The Gender Gap in Scientists Leaving Academia Has Narrowed

In an examination of more than 375,000 scientists across the globe, a new study published inthe journal Higher Education has found roughly one third of published authors quit science within five years of publishing their first paper. Within a decade, that rate jumps to roughly half of all academic scientists.

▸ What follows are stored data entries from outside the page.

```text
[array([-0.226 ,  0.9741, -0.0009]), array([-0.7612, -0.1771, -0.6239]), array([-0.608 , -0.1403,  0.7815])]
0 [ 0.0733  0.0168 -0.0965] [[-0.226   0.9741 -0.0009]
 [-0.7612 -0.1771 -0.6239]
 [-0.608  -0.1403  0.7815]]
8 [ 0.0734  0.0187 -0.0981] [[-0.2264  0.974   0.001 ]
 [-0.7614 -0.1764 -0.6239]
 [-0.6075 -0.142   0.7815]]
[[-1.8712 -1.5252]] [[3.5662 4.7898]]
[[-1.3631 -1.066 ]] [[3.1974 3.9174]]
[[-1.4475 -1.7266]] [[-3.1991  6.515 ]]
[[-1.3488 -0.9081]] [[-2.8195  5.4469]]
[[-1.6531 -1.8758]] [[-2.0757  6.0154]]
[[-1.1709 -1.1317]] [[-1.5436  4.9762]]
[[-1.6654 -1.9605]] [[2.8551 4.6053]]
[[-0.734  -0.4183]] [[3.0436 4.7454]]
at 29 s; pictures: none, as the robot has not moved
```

The study consisted of two cohorts of scientists who began publishing academic research in 2000 and 2010, respectively. The authors tracked both cohorts’ frequency of publications through 2019. For the first group, about one third of the cohort stopped publishing within five years, about half quit within 10 years, and nearly two-thirds quit within 19 years. Women authors in the 2000 cohort were more likely to quit over the same time period. Although a similar rate of overall attrition was found among the 2010 cohort, the gender gap in scientists quitting their field was virtually nonexistent. By 2019, some 41 percent of women and 42 percent of men were still actively publishing research.

The rate of attrition among the 2000 cohort varied depending on the participants’ field of study. In the biological and life sciences discipline, a primarily woman-dominated field, women were significantly more likely to exit their field after 10 years at a rate of 58.3 percent, compared to 48.6 percent of men. In contrast, some fields where women remain historically underrepresented, such as mathematics, computer science, and physics, the rate of attrition after 10 years was roughly same between women and men scholars.

“For new generations of scientists, attrition in science has been on the rise and very high, but it seems to be much less gendered than traditionally assumed,” the authors write. “In a fast-changing science environment, with hundreds of thousands of newcomers to science every year, our traditional assumptions about how men and women disappear from science may need careful revision.”